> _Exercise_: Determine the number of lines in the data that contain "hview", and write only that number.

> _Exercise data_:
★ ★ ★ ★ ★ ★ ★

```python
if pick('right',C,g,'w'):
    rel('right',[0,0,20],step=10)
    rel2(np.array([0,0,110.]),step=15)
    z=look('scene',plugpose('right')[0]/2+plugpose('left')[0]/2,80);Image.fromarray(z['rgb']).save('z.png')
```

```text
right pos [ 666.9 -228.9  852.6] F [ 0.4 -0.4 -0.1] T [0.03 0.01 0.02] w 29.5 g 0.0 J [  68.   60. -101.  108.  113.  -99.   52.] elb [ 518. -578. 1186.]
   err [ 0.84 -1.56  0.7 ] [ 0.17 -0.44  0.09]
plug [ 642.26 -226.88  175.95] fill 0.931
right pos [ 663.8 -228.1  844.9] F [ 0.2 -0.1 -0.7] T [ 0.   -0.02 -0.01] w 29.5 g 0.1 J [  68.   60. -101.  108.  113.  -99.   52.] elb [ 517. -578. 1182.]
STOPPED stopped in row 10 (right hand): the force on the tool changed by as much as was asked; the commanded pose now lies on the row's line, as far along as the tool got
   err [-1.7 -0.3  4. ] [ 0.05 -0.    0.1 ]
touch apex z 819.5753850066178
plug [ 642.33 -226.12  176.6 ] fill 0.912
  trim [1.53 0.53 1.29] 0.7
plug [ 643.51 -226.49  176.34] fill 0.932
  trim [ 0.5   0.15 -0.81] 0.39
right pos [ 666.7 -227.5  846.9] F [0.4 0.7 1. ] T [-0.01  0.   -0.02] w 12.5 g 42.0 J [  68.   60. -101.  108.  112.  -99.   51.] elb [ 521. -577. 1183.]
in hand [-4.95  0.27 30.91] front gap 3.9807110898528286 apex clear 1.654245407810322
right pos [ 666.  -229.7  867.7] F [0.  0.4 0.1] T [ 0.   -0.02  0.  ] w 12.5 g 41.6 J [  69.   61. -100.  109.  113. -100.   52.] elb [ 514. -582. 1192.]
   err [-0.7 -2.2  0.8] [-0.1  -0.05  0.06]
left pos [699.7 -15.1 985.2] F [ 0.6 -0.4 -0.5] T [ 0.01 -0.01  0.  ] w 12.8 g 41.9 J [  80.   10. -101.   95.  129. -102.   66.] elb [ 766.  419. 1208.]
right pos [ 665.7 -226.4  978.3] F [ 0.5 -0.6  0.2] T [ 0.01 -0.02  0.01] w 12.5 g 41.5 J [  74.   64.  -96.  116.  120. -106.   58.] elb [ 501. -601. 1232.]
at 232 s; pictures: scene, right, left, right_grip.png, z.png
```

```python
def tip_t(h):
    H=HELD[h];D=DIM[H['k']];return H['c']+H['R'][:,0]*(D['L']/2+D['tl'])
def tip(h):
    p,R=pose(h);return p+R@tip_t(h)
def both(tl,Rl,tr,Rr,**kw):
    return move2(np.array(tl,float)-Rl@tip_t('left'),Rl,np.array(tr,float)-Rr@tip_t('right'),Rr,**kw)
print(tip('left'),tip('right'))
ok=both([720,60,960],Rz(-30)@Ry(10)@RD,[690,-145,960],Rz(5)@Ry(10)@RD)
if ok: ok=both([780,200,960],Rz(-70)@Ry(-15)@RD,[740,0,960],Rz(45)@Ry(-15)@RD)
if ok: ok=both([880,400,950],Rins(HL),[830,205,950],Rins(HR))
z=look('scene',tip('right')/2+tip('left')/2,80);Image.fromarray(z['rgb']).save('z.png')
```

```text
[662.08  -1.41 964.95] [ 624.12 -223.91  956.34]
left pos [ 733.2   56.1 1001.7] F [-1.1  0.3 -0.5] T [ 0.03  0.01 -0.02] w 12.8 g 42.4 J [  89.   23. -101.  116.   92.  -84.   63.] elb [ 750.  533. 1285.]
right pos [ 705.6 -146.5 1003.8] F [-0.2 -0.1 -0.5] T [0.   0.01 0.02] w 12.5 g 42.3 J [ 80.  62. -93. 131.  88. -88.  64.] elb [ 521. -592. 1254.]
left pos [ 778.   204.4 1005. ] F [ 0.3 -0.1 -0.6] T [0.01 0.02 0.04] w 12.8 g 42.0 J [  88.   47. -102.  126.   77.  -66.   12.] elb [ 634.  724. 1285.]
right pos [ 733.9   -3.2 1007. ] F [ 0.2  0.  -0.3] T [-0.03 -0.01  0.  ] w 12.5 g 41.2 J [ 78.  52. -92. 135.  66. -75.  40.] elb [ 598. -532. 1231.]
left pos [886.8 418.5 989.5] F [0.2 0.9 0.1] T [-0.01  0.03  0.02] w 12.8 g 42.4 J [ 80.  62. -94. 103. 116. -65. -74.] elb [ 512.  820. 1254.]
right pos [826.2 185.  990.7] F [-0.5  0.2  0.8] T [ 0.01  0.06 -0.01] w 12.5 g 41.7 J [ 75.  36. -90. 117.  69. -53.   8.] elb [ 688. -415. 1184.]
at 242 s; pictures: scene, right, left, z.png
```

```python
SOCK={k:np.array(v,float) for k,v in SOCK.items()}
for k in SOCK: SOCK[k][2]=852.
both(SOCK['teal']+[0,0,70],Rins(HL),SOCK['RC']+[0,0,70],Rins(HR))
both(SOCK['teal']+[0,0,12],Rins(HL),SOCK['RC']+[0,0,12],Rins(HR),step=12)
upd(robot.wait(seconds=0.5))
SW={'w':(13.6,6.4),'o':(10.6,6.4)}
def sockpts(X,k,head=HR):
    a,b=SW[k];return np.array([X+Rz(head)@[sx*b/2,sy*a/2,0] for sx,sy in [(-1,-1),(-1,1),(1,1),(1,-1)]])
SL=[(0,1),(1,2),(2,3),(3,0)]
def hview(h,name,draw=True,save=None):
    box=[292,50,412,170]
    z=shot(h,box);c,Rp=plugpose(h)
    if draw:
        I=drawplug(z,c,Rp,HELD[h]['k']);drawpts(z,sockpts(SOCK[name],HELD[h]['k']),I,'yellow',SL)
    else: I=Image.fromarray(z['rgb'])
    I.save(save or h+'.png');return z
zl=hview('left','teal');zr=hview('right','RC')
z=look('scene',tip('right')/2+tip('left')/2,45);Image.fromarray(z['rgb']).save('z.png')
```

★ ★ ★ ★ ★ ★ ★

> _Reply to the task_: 2